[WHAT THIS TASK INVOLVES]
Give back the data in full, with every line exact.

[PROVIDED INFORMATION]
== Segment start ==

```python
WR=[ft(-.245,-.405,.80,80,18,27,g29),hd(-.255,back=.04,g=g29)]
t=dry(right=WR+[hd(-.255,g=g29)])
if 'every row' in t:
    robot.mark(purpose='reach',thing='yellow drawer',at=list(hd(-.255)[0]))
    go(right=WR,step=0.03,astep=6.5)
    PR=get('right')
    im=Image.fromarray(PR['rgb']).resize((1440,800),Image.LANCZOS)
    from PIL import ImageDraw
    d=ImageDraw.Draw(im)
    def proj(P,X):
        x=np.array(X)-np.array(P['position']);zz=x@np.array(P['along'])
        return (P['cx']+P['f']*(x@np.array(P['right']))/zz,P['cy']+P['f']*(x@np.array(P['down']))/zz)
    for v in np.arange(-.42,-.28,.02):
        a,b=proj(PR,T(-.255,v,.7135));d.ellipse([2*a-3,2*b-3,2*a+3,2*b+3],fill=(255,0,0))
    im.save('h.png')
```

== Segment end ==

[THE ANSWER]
```python
WR=[ft(-.245,-.405,.80,80,18,27,g29),hd(-.255,back=.04,g=g29)]
t=dry(right=WR+[hd(-.255,g=g29)])
if 'every row' in t:
    robot.mark(purpose='reach',thing='yellow drawer',at=list(hd(-.255)[0]))
    go(right=WR,step=0.03,astep=6.5)
    PR=get('right')
    im=Image.fromarray(PR['rgb']).resize((1440,800),Image.LANCZOS)
    from PIL import ImageDraw
    d=ImageDraw.Draw(im)
    def proj(P,X):
        x=np.array(X)-np.array(P['position']);zz=x@np.array(P['along'])
        return (P['cx']+P['f']*(x@np.array(P['right']))/zz,P['cy']+P['f']*(x@np.array(P['down']))/zz)
    for v in np.arange(-.42,-.28,.02):
        a,b=proj(PR,T(-.255,v,.7135));d.ellipse([2*a-3,2*b-3,2*a+3,2*b+3],fill=(255,0,0))
    im.save('h.png')
```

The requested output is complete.